“Cooking without recipes is a kitchen skill, same as cutting vegetables or flipping an omelet,” writes Sam Sifton, The New York Times food editor and founding editor of NYT Cooking, in the introduction to the recently published “The New York Times Cooking No-Recipe Recipes” (Ten Speed Press, $28).
Rather than specify a precise list of measured ingredients and exacting instructions for using them, Sifton’s compilation of no-recipe recipes is “an invitation for you to improvise in the kitchen.”
Cooking in this manner, he proposes, helps to improve kitchen confidence and brings an element of fun to what, at times, can feel like drudgery.
I’m a no-recipe gal myself. There’s freedom in going off-script, especially since the ingredients I have on hand vary from day to day, as do my level of creativity and the amount of time I can apply that energy toward cooking.

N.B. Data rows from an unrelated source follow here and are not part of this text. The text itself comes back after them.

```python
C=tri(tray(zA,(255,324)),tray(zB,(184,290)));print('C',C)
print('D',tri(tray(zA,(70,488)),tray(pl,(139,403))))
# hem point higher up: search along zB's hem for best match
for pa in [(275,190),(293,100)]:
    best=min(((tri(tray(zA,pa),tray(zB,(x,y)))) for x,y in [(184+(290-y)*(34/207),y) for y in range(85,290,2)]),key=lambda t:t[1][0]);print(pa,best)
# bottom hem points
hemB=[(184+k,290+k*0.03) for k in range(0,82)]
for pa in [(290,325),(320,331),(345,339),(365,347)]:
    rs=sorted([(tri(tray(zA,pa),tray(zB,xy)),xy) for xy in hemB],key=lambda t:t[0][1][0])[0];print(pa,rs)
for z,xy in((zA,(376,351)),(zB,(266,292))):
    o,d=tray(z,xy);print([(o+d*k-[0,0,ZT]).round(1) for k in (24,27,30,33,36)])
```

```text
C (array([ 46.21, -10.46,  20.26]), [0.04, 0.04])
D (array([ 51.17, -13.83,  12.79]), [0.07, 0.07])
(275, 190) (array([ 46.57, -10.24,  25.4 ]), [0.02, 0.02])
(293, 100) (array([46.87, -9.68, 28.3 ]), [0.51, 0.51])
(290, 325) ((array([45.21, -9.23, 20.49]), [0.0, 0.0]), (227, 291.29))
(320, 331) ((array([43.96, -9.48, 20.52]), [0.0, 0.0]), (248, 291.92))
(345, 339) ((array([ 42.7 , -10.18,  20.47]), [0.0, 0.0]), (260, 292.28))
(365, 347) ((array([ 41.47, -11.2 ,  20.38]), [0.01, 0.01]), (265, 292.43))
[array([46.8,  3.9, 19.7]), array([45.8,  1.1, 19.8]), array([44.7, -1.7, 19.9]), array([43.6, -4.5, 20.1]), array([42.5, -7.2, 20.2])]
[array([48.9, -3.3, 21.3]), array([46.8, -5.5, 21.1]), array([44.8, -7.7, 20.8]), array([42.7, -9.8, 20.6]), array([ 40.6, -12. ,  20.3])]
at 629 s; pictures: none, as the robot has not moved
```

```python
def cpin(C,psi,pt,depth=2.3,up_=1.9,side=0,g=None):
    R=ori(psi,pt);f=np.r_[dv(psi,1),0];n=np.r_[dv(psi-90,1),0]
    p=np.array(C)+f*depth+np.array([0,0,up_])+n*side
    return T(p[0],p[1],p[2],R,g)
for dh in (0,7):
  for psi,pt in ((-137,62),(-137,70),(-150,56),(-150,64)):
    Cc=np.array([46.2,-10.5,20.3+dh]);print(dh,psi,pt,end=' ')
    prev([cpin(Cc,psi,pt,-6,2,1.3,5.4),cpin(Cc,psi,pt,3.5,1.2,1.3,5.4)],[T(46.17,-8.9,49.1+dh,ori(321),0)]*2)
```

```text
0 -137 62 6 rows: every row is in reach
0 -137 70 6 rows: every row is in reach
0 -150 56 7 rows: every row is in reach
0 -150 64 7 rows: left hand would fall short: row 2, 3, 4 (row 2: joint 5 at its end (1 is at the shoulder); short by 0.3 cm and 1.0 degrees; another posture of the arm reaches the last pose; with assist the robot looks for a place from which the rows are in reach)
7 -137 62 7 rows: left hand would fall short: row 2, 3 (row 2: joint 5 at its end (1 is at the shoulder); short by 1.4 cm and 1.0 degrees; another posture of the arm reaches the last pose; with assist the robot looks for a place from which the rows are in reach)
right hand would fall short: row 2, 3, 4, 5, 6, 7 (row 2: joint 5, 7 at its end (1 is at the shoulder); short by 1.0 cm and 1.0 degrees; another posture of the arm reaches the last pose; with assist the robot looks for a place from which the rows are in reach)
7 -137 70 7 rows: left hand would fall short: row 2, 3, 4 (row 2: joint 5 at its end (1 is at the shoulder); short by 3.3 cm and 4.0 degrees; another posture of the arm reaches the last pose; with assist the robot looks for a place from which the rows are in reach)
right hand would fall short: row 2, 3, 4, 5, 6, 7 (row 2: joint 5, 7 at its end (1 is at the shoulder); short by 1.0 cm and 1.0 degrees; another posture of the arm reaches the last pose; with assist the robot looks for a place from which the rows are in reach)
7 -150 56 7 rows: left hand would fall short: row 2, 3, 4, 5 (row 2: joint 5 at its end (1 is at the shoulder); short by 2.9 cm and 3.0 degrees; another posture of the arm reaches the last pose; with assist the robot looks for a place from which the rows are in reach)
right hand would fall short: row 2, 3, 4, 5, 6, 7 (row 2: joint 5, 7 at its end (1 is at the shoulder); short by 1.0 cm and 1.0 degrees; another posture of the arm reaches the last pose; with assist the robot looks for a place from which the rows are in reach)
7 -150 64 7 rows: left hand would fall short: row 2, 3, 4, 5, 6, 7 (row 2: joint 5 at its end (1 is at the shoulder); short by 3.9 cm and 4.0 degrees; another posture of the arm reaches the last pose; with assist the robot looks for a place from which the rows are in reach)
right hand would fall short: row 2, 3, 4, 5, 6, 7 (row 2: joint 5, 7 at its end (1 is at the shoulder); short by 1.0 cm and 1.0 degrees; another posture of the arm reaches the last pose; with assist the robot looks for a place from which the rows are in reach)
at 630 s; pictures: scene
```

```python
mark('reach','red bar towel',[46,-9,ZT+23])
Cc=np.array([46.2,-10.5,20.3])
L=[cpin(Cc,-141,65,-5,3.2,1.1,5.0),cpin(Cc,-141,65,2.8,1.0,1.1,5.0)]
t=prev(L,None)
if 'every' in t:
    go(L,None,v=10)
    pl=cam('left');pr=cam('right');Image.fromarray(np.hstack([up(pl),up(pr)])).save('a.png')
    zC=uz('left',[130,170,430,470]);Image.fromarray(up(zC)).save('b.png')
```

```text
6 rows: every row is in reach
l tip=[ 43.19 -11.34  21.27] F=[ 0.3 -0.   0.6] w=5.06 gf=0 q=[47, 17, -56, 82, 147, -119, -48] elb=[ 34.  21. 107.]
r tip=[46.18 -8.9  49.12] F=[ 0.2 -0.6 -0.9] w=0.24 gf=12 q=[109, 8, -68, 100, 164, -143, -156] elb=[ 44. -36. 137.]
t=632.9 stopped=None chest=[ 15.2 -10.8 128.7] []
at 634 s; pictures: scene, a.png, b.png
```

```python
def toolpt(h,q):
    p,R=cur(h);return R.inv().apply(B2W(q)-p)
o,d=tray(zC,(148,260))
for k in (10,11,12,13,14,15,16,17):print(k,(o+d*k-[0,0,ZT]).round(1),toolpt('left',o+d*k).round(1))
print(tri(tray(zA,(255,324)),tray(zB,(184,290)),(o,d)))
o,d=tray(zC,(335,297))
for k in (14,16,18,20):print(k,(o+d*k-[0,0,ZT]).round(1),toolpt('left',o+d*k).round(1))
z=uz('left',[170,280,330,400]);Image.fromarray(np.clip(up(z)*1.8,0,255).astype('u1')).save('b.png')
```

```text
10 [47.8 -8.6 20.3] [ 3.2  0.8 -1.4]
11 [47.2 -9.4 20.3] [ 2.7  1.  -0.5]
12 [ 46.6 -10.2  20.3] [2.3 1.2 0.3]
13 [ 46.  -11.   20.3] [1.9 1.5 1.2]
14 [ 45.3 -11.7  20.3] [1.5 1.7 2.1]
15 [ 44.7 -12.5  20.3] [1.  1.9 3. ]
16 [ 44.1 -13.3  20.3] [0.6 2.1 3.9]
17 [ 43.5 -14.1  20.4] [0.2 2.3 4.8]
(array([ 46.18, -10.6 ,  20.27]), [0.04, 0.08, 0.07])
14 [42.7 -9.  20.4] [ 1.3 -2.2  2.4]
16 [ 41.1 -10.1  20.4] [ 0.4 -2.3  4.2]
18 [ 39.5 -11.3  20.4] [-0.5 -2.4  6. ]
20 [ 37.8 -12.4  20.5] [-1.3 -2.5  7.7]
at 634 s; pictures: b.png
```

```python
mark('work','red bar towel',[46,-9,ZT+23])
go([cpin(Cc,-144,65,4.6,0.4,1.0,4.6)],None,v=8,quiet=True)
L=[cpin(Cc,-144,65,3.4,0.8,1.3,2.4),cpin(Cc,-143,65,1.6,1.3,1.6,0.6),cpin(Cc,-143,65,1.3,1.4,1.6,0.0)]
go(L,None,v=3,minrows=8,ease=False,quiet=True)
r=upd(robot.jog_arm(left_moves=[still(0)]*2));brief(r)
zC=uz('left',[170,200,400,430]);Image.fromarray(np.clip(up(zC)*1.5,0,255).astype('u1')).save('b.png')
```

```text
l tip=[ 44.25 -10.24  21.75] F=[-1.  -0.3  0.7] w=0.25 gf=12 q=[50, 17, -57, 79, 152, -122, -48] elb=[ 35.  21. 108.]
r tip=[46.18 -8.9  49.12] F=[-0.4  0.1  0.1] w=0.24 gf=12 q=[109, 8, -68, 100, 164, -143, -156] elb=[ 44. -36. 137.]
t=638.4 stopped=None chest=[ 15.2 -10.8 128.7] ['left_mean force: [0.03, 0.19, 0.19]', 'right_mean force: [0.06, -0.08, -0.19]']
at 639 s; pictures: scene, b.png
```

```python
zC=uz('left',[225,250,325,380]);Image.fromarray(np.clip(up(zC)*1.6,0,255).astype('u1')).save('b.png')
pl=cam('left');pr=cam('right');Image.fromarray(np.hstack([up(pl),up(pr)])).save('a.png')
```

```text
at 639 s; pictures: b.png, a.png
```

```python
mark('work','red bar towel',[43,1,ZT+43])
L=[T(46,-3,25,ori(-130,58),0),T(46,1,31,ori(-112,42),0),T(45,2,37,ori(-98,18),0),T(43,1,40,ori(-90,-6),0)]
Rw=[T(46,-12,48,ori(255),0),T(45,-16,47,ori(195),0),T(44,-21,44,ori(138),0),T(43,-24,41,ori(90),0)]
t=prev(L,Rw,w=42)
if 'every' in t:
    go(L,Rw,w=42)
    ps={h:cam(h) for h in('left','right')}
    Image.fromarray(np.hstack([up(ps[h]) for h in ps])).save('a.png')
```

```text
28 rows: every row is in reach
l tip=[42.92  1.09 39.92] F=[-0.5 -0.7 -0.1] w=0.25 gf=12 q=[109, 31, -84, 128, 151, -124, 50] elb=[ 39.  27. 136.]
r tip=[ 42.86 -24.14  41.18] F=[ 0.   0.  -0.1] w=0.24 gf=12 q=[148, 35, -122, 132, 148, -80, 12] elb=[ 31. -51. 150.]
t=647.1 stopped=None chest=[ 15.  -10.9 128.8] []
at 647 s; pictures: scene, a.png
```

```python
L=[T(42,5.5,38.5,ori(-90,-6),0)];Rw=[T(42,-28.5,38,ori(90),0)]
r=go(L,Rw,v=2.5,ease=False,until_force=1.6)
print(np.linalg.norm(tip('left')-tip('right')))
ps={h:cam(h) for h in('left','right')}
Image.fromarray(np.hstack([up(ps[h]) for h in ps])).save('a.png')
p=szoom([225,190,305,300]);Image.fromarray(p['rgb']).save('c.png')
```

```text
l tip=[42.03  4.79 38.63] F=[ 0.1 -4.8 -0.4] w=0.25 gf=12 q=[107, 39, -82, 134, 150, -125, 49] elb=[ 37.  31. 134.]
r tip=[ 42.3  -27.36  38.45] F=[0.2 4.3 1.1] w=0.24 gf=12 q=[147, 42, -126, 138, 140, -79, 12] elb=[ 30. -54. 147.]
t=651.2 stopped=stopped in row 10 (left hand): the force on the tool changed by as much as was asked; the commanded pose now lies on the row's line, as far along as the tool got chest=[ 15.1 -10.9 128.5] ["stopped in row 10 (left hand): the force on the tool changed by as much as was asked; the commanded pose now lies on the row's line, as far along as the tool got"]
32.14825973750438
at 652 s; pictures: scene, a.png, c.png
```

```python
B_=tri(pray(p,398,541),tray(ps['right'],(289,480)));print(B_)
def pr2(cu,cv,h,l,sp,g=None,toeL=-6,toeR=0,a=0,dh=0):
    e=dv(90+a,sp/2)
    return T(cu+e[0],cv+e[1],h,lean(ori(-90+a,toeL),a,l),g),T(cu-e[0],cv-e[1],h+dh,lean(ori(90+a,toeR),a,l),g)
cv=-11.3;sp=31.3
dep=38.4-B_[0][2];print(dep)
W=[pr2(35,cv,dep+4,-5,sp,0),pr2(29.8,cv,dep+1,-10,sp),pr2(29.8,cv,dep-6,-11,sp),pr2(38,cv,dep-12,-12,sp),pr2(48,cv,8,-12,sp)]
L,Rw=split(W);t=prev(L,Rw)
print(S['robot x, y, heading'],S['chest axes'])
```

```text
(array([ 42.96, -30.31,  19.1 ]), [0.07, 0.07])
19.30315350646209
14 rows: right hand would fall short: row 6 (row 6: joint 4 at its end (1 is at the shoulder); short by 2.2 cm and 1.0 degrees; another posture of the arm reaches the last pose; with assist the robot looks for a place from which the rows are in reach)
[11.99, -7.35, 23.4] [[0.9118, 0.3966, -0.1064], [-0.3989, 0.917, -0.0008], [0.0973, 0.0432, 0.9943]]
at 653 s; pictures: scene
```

The greens, garlic, raisins and pine nuts form the core for the wilted greens dish below. Warm heat coaxes out bitterness from greens and pungency from the garlic; raisins — currants or golden raisins would be fancy — offer sweetness; toasted pine nuts bring mild buttery flavor and crunch, although walnuts are good here, too. But, as you can see by the ingredients list below, other things are welcome to join the pan, and a splash of balsamic at the end gives it just the right mellowed tartness.
Credit: Ligaya Figueras
Credit: Ligaya Figueras
No-recipe Sauteed Greens and Things
This one-pot dish makes for a nice side, whether served warm or at room temperature. Toss in cooked cannellini beans or chickpeas near the end of cooking to boost the protein and elevate it to entree status. I like to serve it with crusty bread for sopping up the flavorful liquid released by the greens (and things) during cooking. Sometimes, I ditch a fork altogether and use the bread as a utensil.
Nutritional content has been omitted for this recipe because quantities and ingredients will vary depending on your cooking preferences.